The Communist Gang of Four—“the postgraduate Clash”—named a song after a line from Joseph Conrad. Elvis Costello’s song “Beyond Belief” could almost pass for a T.S. Eliot poem. Listening to the Dead Kennedys in the early 1980s was like taking a bumper-car ride with your brilliant anarchist professor.

It wasn’t all leftism, either: Siouxsie and the Banshees’ brilliant lament “Rhapsody” was written for Stravinsky, a victim of Stalin’s insane malice. In fact, a basic credo of punk was distrust of hippies and left-liberal utopianism.

Understanding that history is key to understanding what makes X so great. Sonically, “Alphabetland” has end-to-end moments of pure, exuberant rock and roll fun. Zoom’s guitar riffs soar and growl, Bonebrake’s drumming is driving and flawless, and Exene and John Doe’s dovetailing vocals have never sounded better.

Lyrically it’s like the coolest English literature seminar you ever attended. The opener in “Alphabetland” is about the god Mercury: “Mercury you will skate on solver blades / Figure eights on a frozen lake.” “Goodbye Year, Goodbye” was inspired by James Leo Herlihy’s Midnight Cowboy, with the lyrics “brother and sister pretend to be lovers,” a reference to an Andy Warhol party.
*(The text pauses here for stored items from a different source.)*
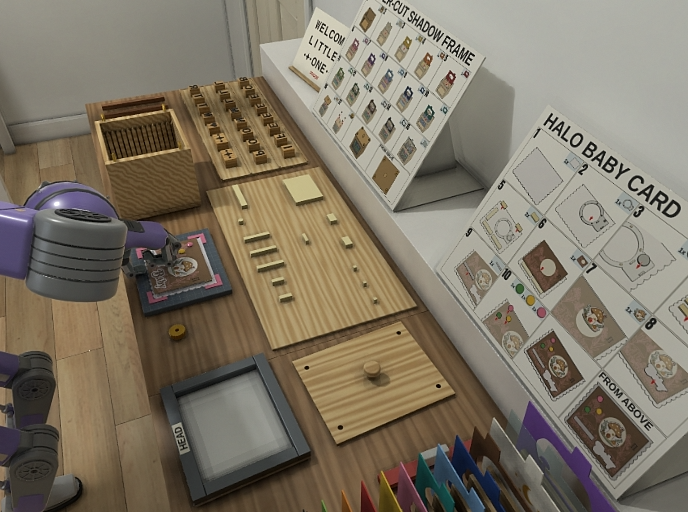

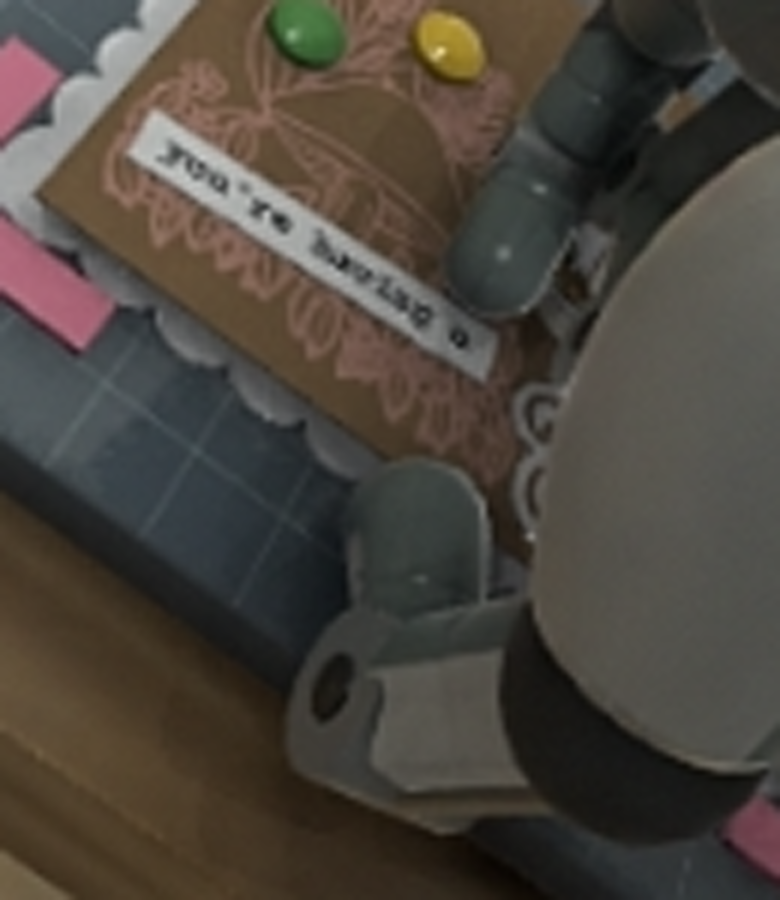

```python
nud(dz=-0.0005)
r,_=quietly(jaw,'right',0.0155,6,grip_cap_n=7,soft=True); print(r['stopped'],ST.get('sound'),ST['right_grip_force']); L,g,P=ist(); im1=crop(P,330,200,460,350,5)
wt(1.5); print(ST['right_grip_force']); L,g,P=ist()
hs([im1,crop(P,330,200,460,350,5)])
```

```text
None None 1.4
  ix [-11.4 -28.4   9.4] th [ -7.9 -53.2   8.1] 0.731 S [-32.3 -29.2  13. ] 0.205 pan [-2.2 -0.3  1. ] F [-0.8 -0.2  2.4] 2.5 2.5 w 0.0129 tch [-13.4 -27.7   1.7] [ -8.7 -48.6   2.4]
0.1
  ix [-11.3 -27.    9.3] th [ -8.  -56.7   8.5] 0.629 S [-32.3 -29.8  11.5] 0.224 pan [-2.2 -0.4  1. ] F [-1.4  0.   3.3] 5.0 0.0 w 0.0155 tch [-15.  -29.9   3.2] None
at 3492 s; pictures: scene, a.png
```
“Water and Wine” is a perfectly timed commentary on the new coronavirus reality in America.

The divine that defines us

The evil that divides us

There’s a heaven and a hell

And there’s an ”oh well”

Who gets passed to the head of the line?

Who gets water and who gets wine?

That seems somber and didactic, but the surf-rock vibe will get people on the dance floor and a backing sax adds extra buoyancy.

Like a lot of punk bands of their generation, X are as much fun as they are cutting. “I Gotta Fever” is adrenalized L.A. noir, and “Cyrano deBerger’s Back” (which Doe wrote 40 years ago) is a funky celebration of a man who is an articulate wingman for a strong silent type: “I’m gonna listen carefully / To hear what your Roxanne is gonna say / Though I love her 20 times more / I never say.”

Smart, sexy, fun, and trenchant, “Alphabetland” is a triumph. X is back, and not a minute too soon.